Philosophy, Ethics and Value Theory
Year 4
Less than a dozen multinational media corporations control/dictate all aspects of radio, television, film, and book publishing.

Since you included the VSE Corporation Code of Ethics in an attached file, my understanding is that this is the corporation that you have decided on. However, the question asks you to research a company related to multi-national media controls, so let's go with Walt Disney Company.
Less than a dozen multinational media corporations control/dictate all aspects of radio, television, film, and book publishing.

1. Research one of these corporations and review its website.
I am wondering if you have did any other research, in addition to locating the Code of Ethics for VSE Corporation. See http://www.vsecorp.com/investor/index.asp
As mentioned above, I have researched the VSE corporation (because you attached the code of ethics for this company), but found no link to between VSE and the media, so let's go with one of the seven listed in the next paragraph.
But in few industries has the level of concentration been as stunning as in media. In short order, the global media market has come to be dominated by seven multinational corporations: Disney, AOL-Time Warner, Sony, News Corporation, Viacom, Vivendi, and Bertelsmann. None of these companies existed in their present form as media companies as recently as fifteen years ago; today nearly all of them will rank among the largest 300 non-financial firms in the world for 2001. Of the seven, only three are truly U.S. firms, though all of them have core operations there.
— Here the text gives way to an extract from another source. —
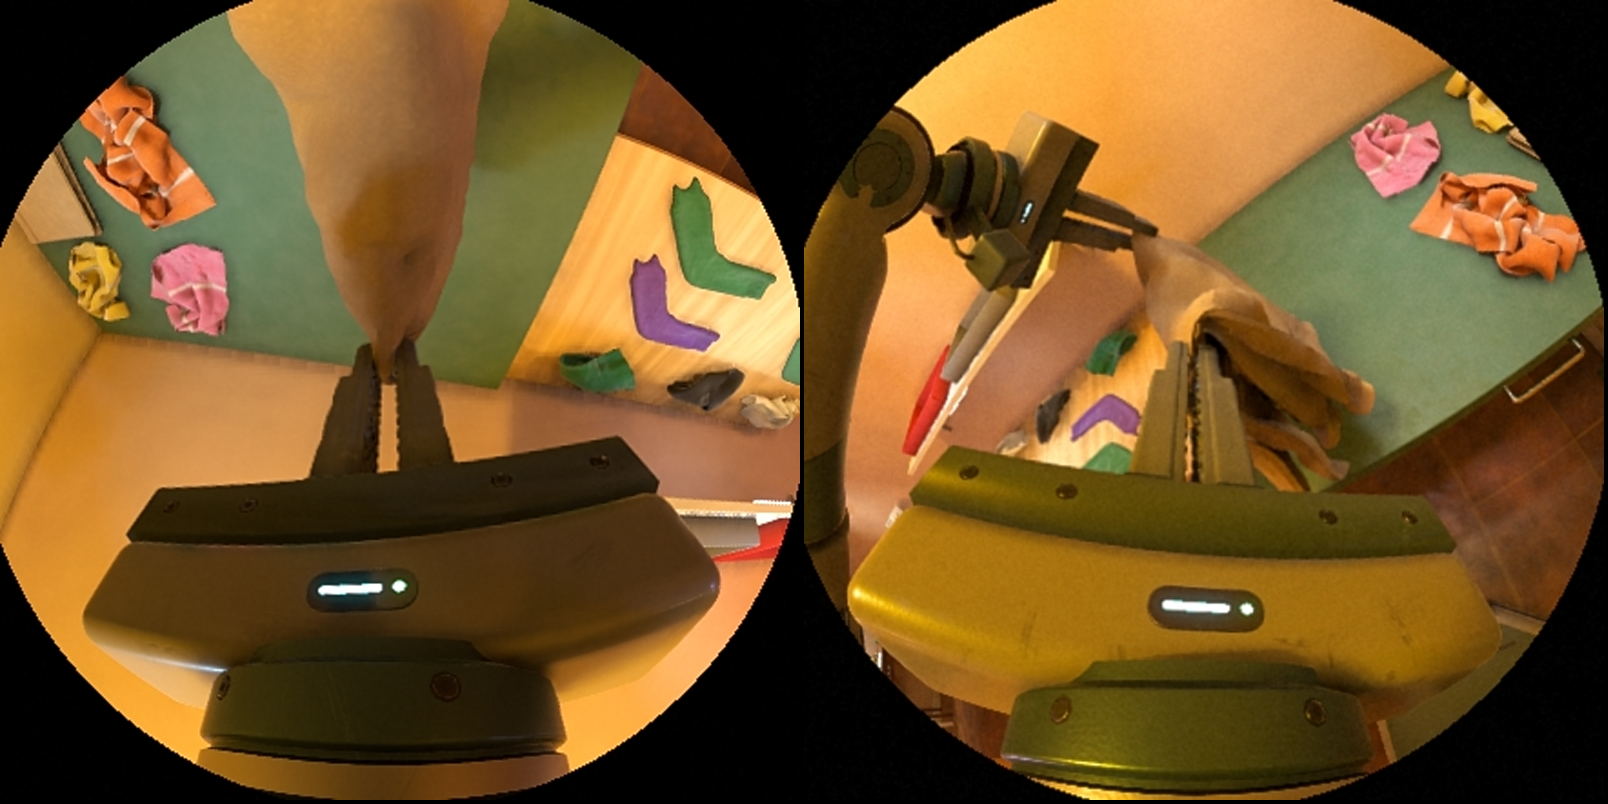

Between them, these seven companies own the major U.S. film studios; all but one of the U.S. television networks; the few companies that control 80-85 percent of the global music market; the preponderance of satellite broadcasting worldwide; a significant percentage of book publishing and commercial magazine publishing; all or part of most of the commercial cable TV channels in the U.S. and worldwide; a significant portion of European terrestrial (traditional over-the-air) television; and on and on and on http://www.monthlyreview.org/301rwm.htm
2. Find the ethical guidelines for one of these corporations.

Walt Disney Company
CODE OF ETHICS

Introductory Statement
The Walt Disney Company is committed to conducting business in accordance with the highest standards of business ethics and complying with applicable laws, rules and regulations. In furtherance of this commitment, the Board of Directors (the "Board") promotes ethical behavior, and has adopted this Code of Business Conduct and Ethics for Directors ("Code").
Every Director must:
(i) represent the interests of the shareholders of The Walt Disney Company;
(ii) exhibit high standards of integrity, commitment and independence of thought and judgment;
(iii) dedicate sufficient time, energy and attention to ensure the diligent performance of his or her duties; and
(iv) comply with every provision of this Code.
Conflicts of Interest
Directors must avoid conflicts of interest. A conflict of interest occurs when an individual's private interest interferes in any way with the interests of the company or any of its subsidiary and affiliated companies (collectively, the "Company"). A conflict of interest may also arise when a Director, or a member of his or her immediate family1, receives improper personal benefits as a result of his or her position in the Company. Directors should also be mindful of, and seek to avoid, conduct which could reasonably be construed as creating an appearance of a conflict of interest.
While the Code does not attempt to describe all possible conflicts of interest that could develop, the following are examples of conflicts of interest:
(i) receiving loans or guarantees of obligations as a result of one's position as a Director;
(ii) engaging in conduct or activity that improperly interferes with the Company's existing or prospective business relations with a third party;
(iii) accepting bribes, kickbacks or any other improper payments for services relating to the conduct of the business of the Company; and
(iv) accepting, or having a member of a Director's immediate family accept, a gift from persons or entities that deal with the Company, in cases where the gift is being made in order to influence the Directors' actions as a member of the Board, or where acceptance of the gift could otherwise reasonably create the appearance of a conflict of interest.
Any question about a Director's actual or potential conflict of interest with the Company should be brought promptly to the attention of the Chairman of the Governance and Nominating Committee and the Chairman of the Board, who will review the question and determine an appropriate course of action, including whether consideration or action by the full board is necessary. Directors involved in any conflict or potential conflict situations shall recuse themselves from any decision relating thereto.
Business Relationships with Directors
For the purpose of minimizing the risk of conflicts of interest, any monetary arrangement for goods or services between, on the one hand, a Director, or any member of a Director's immediate family, and, on the other hand, either the Company or a member of the Company's senior management shall be subject to approval by the Board of Directors as a whole. Such approval shall not be required where:
(i) the Director's sole interest in the arrangement is by virtue of his or her status as a director, executive officer and/or holder of a less than 10% equity interest (other than a general partnership interest) in an entity with which the ...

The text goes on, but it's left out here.